The Des Moines Register reported that just before 8 p.m. police used tear gas and told the crowd to move away from the mall. Sahouri’s photo on Twitter showing clouds of tear gas in the mall’s parking lot was her last update before she was arrested.
In a video she recorded following her arrest, the reporter said after the tear gas was dispersed she and Robnett moved with protesters across the street where Des Moines police pepper sprayed and arrested her. Sahouri said she and Robnett told police she was a member of the press multiple times prior to the arrest.
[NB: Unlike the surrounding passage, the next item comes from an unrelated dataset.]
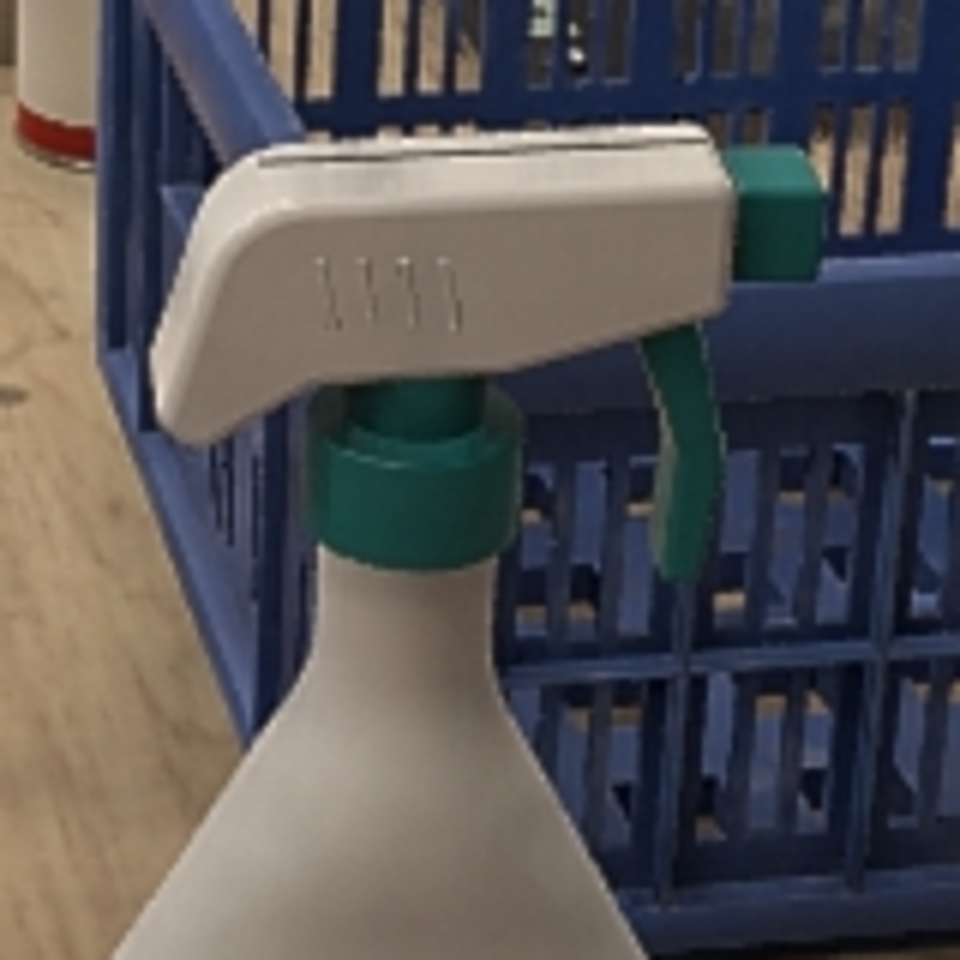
Des Moines Register Executive Editor Carol Hunter, said top editors and attorneys quickly contacted Des Moines police and the county prosecutor’s office to “make very clear she was a Register reporter and she was on assignment that evening.” Despite this, Sahouri was detained at Polk County Jail for about three hours and the misdemeanor charges were filed.
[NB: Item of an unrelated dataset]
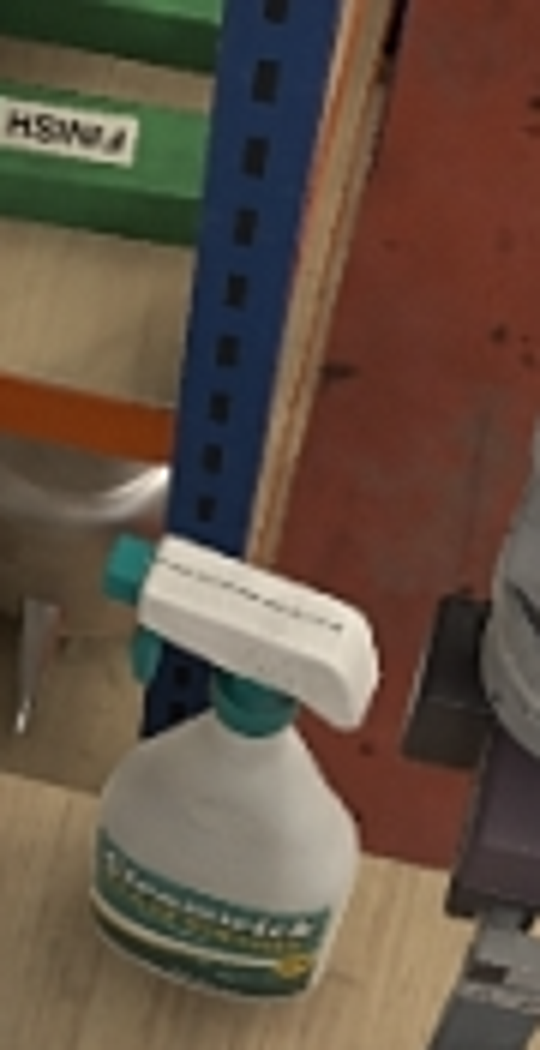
Randy Evans, executive director of the Iowa Freedom of Information Council, said he thinks confirmation that Sahouri was at the protest in an official capacity should have resulted in her release.
“I can understand being detained until they learn enough to make that determination,” Evans said. “But once they know that, then I don’t understand how there’s a legal basis for continuing the prosecution of these total charges against her.”
Prosecutors including Polk County Attorney John Sarcone have made few public comments about reasons for pursuing this case.
“We strongly disagree with how this matter has been characterized and will do our talking in the courtroom, which is the proper place to deal with this case,” Sarcone said Aug. 20 in a written statement to the Des Moines Register.
Coverage of Sahouri’s case from KCCI reported that the prosecution will argue the reporter did not wear press credentials and “appeared to be an active participant in an unlawful assembly.”
“When you’re a reporter at the scene, you’re mixed in with other people because you’re very close to be able to conduct interviews and see up close what’s happening,” Hunter, who is also a member of the Des Moines Register editorial board, said. “We do not believe there is any evidence that she willfully violated the dispersal order.”
Evans said the argument about a lack of press credentials at the trial would wade into a constitutional issue.
“It’ll be interesting to watch that unfold because the First Amendment doesn’t include any kind of requirement that the free press has to be identified in any outward way,” he said.
Another issue Evans said he will watch during the trial is how the prosecution and defense each approach the fact that other journalists were “in very close proximity to Sahouri and were not arrested and were doing the same kinds of work.”
The Press Freedom Tracker documented 127 arrests of journalists in 2020, which is twice as many as the 58 arrests from the previous three years combined. Hunter said that having journalists on the scene during protests is vital.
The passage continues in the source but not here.